Negocios
24 de Octubre de 2025Premiada pastelera chilena anuncia cierre temporal de uno de sus locales por conflicto con socios: los acusa de cambiar candados y alarmas sin su permiso
Camila Fiol es la repostera y dueña de Fiol Dulcería. El problema, por el que ahora tiene que mantener cerrada la confitería, es que en medio de una disputa legal con sus socios, éstos habrían cambiado la alarma, las chapas y los candados del local contra su voluntad.
Compartir
Con dos sedes, Fiol Dulcería se caracteriza por sus productos de confitería elaborados por la dueña Camila Fiol, quien incluso en 2024 fue electa como la mejor pastelera de Latinoamérica, por los Latin America’s Best Pastry Chef Award 2024.
Estas últimas semanas, eso sí, la repostera ha atravesado una situación difícil en lo que respecta a sus negocios.
Y es que, según acusa en una publicación de Instagram, este miércoles sus socios del negocio “cerraron la tienda de Condell sin orden judicial para poder perjudicarme”.
Fiol Dulcería tiene solo dos ubicaciones: la original, en Condell, y otra que abrió recientemente en el MUT. Es la primera en la que, acusa, los dos socios con los que comparte sociedad han intentado perjudicarla.
“En septiembre, les interpuse una querella por administración desleal y otras cosas ilegales para poder hacer lo que quisieran sin mi autorización. Así que por el momento nos encontraremos cerrados ya que cambiaron los candados. Les pido mil disculpas”, lee la publicación.

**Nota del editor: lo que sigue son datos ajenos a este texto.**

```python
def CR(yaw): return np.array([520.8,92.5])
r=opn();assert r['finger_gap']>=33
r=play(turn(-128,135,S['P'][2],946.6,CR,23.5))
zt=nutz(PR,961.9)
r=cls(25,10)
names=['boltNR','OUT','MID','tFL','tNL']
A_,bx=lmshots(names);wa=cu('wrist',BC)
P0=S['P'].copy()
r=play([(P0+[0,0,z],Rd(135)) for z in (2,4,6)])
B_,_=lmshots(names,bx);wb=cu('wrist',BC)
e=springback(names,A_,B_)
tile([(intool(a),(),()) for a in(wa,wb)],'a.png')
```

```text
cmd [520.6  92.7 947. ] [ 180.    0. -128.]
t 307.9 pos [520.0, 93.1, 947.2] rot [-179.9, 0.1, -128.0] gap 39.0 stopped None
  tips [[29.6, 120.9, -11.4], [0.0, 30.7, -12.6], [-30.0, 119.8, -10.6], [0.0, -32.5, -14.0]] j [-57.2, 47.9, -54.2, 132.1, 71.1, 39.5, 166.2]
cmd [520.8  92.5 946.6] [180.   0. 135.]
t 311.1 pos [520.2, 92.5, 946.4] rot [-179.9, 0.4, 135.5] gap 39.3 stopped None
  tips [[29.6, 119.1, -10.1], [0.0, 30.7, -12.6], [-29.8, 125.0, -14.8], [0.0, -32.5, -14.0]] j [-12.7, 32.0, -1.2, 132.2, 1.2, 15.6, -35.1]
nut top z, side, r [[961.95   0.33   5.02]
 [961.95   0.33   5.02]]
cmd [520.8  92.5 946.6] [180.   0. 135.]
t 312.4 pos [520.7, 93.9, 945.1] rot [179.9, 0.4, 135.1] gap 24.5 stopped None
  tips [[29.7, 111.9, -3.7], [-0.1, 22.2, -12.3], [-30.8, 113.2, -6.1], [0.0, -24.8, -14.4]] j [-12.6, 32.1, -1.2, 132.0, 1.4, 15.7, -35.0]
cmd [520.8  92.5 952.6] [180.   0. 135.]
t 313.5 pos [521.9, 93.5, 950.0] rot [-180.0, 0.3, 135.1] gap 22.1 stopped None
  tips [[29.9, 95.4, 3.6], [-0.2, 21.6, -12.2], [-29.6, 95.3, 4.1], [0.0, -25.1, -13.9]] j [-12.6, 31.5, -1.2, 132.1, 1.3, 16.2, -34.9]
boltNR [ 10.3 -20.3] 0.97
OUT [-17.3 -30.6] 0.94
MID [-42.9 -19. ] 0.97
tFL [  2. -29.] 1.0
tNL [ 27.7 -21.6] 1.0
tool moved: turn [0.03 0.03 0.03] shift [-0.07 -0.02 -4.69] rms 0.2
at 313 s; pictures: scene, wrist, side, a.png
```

Y es que los socios son José Sebastián Miño y Sebastián Neri Ogalde, habrían cambiado sin previo aviso las chapas, la alarma y los candados, dejando a la repostera sin acceso al inmueble.
Así, Fiol ya interpuso en septiembre una querella contra los socios.
Bloqueo de una tarjeta, un intento de quitarle todo y una fibromialgia: el “horrible” año de Camila Fiol
Según narra la propietaria, “para mí este año ha sido horrible, porque ellos abrieron un restaurante con un tipo que fue nuestro administrador en un principio, y yo lo encontré raro. Lo despedí porque se hacían transferencias de plata a su cuenta, y no sé, había transferencias de 500 lucas, y un día me puse a revisar y yo le dije en el grupo de socios ‘por qué te estás transfiriendo esas 500 lucas’ y él decía ‘no, porque me compré cosas con mi tarjeta y fue una devolución’ pero ¿Dónde está la factura y qué salió 500 lucas? Y no decía nada”.
“Después lo terminé echando y por debajo le dijo a mi socio que le teníamos que pagar no sé cuántos millones para que él no nos demandé y mi socio, Sebastián Miño, le pagó por debajo”, cuenta Fiol.
Fiol narra, entre otras cosas, que la situación vivida con sus socios le ha traído una serie de consecuencias no solo técnicas, como que le bloquearon el uso de la tarjeta de la empresa y ha tenido que ocupar la suya personal; si no que por estrés se le desencadenó fibromialgia.
Después se ha visto envuelta en una serie de problemas con sus socios por no haber accedido a firmar la compraventa del local, lo que desencadenó un intento por parte de ellos de llevarse todo lo que está al interior de la tienda y siendo detenidos por seguridad ciudadana.
Y el último capítulo que afectó a Fiol fue el de esta semana, en que se encontró con que el local estaba con candado, otra chapa y que habían cambiado la alarma.